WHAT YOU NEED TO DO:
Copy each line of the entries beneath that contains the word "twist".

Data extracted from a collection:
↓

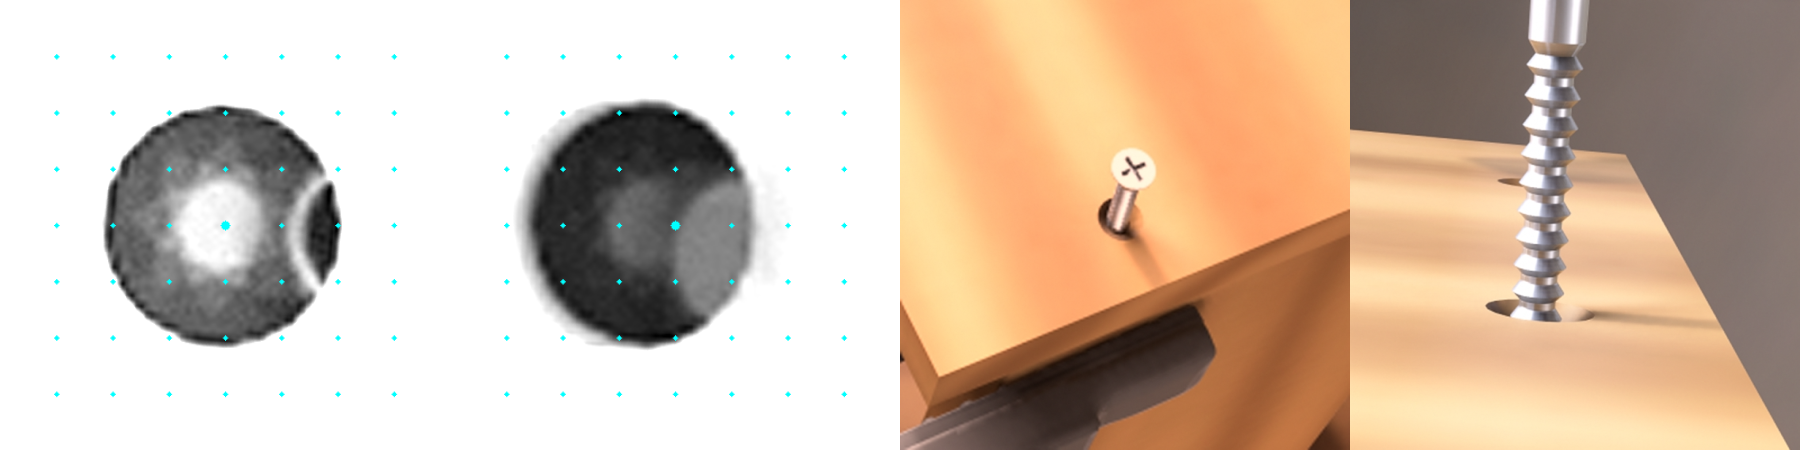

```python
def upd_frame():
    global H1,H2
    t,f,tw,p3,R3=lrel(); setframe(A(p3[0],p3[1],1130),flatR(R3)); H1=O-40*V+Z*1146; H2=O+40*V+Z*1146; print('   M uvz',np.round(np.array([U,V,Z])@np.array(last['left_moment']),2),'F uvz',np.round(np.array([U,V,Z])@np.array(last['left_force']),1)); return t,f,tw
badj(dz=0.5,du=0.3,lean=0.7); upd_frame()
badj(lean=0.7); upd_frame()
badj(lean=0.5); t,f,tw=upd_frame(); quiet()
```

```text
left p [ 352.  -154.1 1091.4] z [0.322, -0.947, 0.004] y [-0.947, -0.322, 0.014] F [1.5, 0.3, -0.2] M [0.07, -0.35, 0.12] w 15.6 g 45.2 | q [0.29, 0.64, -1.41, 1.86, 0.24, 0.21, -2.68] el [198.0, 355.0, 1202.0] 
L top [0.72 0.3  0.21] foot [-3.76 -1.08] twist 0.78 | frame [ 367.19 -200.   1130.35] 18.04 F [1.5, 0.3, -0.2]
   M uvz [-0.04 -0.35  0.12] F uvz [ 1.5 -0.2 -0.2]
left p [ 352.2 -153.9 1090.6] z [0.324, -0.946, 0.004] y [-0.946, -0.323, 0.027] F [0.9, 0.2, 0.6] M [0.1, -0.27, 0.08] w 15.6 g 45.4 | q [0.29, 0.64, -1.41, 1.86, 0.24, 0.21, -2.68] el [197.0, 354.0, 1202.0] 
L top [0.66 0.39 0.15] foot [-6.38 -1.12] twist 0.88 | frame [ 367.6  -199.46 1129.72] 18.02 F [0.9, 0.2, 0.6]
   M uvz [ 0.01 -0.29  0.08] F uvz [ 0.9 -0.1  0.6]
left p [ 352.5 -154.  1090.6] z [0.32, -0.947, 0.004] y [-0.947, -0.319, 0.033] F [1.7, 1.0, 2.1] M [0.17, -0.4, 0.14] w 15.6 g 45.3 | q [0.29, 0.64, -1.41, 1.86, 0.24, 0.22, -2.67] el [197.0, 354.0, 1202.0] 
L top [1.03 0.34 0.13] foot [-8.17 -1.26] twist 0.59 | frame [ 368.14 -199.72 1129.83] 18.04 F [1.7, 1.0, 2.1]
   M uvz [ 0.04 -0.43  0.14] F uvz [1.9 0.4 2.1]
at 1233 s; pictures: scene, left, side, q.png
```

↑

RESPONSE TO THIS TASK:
L top [0.72 0.3  0.21] foot [-3.76 -1.08] twist 0.78 | frame [ 367.19 -200.   1130.35] 18.04 F [1.5, 0.3, -0.2]
L top [0.66 0.39 0.15] foot [-6.38 -1.12] twist 0.88 | frame [ 367.6  -199.46 1129.72] 18.02 F [0.9, 0.2, 0.6]
L top [1.03 0.34 0.13] foot [-8.17 -1.26] twist 0.59 | frame [ 368.14 -199.72 1129.83] 18.04 F [1.7, 1.0, 2.1]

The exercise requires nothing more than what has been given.